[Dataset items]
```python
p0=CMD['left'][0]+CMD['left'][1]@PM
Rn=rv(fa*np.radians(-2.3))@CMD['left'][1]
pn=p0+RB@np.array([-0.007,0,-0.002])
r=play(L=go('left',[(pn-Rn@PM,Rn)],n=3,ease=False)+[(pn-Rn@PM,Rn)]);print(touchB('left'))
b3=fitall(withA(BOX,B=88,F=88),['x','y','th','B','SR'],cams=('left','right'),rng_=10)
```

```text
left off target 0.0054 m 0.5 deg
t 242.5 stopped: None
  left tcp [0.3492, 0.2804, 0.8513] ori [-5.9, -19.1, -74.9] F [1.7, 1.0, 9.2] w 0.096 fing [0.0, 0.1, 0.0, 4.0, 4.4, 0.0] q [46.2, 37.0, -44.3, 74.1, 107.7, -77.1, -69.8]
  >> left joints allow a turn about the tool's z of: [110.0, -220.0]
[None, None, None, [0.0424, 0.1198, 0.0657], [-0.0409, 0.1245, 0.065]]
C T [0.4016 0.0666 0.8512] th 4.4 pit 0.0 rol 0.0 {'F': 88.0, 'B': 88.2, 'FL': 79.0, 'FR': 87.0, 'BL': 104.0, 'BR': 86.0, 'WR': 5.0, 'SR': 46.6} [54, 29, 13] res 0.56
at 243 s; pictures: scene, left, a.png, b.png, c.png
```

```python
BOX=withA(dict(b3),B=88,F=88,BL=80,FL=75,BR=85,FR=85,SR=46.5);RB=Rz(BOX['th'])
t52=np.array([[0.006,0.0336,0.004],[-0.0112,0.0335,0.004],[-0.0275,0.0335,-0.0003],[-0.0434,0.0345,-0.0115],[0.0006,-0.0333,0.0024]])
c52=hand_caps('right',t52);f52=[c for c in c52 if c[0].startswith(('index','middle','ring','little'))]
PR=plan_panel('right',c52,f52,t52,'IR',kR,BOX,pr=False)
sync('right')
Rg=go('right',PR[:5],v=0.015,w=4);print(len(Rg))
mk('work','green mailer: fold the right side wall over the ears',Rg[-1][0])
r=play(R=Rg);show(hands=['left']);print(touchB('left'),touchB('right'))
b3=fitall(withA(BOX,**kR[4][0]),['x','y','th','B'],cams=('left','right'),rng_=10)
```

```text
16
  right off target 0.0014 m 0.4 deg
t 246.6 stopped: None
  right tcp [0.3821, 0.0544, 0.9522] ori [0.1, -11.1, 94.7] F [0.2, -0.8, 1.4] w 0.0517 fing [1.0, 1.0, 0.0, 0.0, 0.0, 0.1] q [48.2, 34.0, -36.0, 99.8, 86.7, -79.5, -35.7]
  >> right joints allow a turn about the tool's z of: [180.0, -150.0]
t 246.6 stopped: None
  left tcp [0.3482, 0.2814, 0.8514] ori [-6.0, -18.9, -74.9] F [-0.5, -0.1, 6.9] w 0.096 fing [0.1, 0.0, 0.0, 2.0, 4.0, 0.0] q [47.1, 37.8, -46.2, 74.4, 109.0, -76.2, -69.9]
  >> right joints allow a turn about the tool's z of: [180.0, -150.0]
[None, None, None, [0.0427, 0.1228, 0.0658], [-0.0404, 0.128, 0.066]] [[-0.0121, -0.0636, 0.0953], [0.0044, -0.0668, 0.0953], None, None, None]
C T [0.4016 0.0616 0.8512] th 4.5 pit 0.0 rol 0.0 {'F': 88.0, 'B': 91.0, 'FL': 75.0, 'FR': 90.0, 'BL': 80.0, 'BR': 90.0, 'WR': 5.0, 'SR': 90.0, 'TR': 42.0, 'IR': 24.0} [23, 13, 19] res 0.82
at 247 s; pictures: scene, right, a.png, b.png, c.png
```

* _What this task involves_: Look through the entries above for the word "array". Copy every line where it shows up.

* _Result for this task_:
pn=p0+RB@np.array([-0.007,0,-0.002])
t52=np.array([[0.006,0.0336,0.004],[-0.0112,0.0335,0.004],[-0.0275,0.0335,-0.0003],[-0.0434,0.0345,-0.0115],[0.0006,-0.0333,0.0024]])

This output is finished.